Escrever sobre a experiência marcante no Congresso dos Professores no Araguaia é retornar aos dias de intensa reflexão e descoberta, onde os caminhos da história se entrelaçam com as nossas próprias jornadas.

Ao lado do Professor César Espíndola de Diamantino, uma figura cujo compromisso com a educação e o saber é tão profundo quanto suas raízes no Mato Grosso, trilhamos juntos uma viagem não apenas geográfica, mas também espiritual.

Partimos como os primeiros do Sintep, os educadores que carregam não só livros, mas ideais de justiça e transformação social. Na estrada, entre paisagens que contam histórias silenciosas, folheávamos as palavras de Pedro Casaldáliga, cuja voz ecoa como um farol de esperança nas lutas pela dignidade humana e ambiental.

Neste encontro de mentes e corações, o legado de Dom Pedro Casaldáliga se entrelaça com nossas próprias vidas, nos desafiando a sermos agentes de mudança, mesmo nas estradas empoeiradas que levam aos rincões esquecidos do nosso país.

Cada página virada, cada quilômetro percorrido, foi um testemunho vivo da perseverança e da solidariedade que nos fortalece como professores e como cidadãos comprometidos com um mundo mais justo e igualitário.

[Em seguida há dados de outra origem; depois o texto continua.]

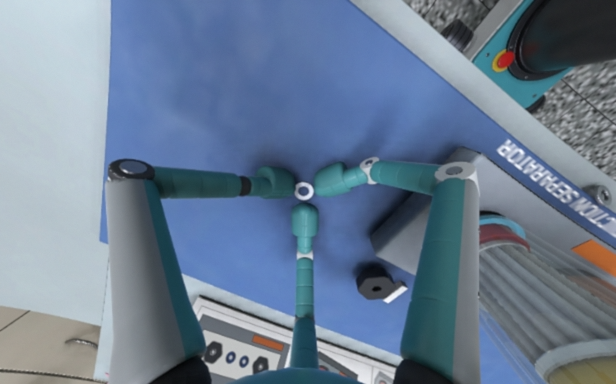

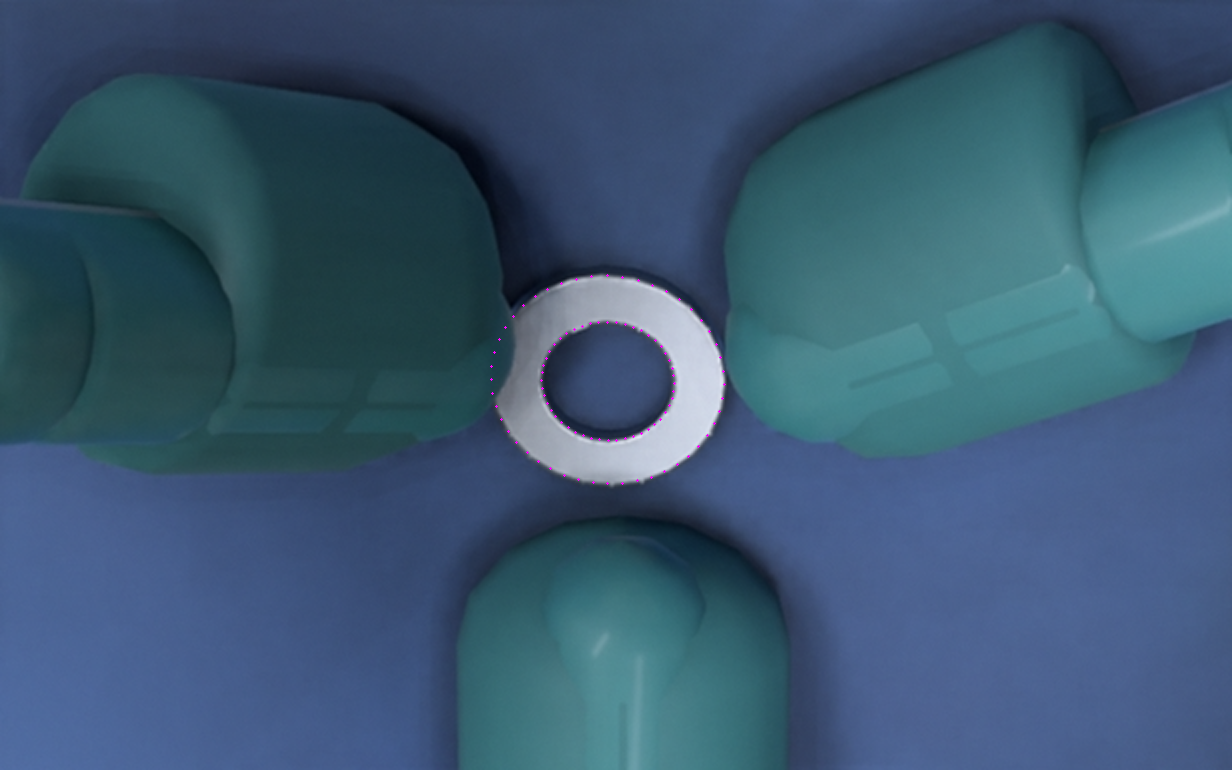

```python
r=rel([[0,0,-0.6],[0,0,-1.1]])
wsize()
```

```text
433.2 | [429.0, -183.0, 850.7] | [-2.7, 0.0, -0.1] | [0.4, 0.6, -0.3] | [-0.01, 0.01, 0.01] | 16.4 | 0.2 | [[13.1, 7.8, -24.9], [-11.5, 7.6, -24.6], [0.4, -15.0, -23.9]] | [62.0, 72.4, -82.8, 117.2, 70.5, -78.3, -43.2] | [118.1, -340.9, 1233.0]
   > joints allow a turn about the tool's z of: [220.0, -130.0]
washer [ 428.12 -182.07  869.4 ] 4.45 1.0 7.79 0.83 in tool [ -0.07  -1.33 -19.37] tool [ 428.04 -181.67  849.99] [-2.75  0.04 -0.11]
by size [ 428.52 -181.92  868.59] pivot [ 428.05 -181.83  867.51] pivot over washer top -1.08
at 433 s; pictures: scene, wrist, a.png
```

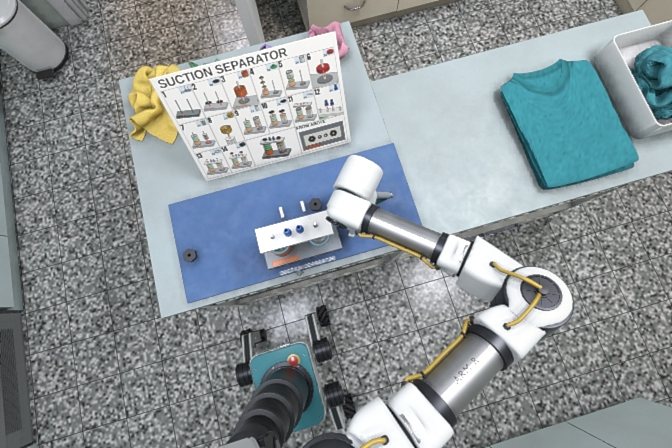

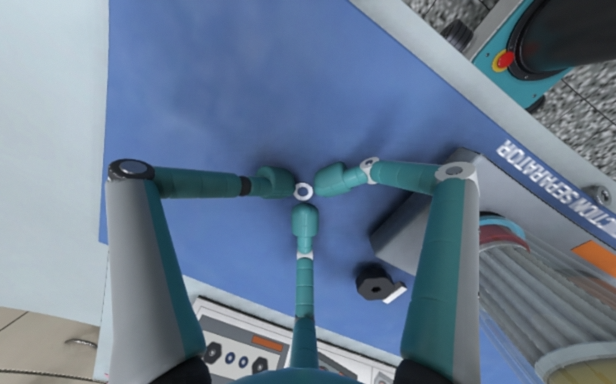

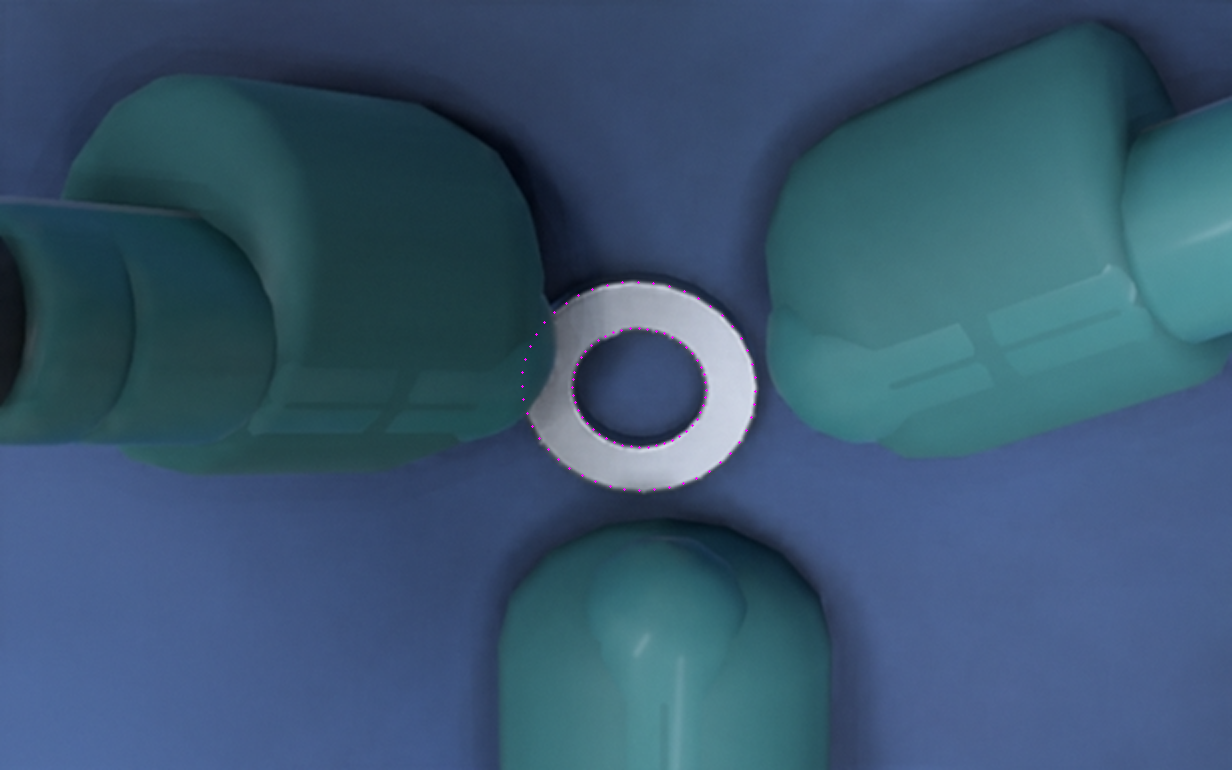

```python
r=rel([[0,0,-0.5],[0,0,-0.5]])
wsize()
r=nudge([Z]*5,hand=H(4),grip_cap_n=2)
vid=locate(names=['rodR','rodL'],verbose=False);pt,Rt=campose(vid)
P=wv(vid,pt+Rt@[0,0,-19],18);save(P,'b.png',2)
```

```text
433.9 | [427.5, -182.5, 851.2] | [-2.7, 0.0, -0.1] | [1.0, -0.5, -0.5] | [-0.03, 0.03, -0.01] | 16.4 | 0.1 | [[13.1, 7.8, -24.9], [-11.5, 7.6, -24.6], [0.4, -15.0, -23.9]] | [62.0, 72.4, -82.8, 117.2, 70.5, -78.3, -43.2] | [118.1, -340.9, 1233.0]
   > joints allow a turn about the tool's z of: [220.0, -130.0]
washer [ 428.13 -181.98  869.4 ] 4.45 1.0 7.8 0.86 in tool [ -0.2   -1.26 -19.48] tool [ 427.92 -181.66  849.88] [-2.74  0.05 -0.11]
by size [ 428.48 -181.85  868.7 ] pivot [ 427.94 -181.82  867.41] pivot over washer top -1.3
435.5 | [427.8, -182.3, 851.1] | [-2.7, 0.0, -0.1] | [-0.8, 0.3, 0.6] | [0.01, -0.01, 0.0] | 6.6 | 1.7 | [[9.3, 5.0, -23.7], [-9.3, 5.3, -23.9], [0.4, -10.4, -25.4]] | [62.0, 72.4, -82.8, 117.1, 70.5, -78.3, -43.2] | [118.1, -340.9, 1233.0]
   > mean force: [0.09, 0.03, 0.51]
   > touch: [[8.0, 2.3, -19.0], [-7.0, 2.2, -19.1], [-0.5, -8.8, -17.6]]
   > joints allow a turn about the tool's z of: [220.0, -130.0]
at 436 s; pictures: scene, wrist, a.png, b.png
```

Em memória desta caminhada compartilhada e em homenagem ao Professor César Espíndola, que com sua sabedoria e humildade nos guiou nessa viagem, reafirmamos nosso compromisso com a educação transformadora e com a defesa incansável dos direitos humanos.

Que nossas vozes se unam em coro, ecoando as lições aprendidas nos campos do Araguaia, para que o legado de luta e esperança perdure nas gerações futuras.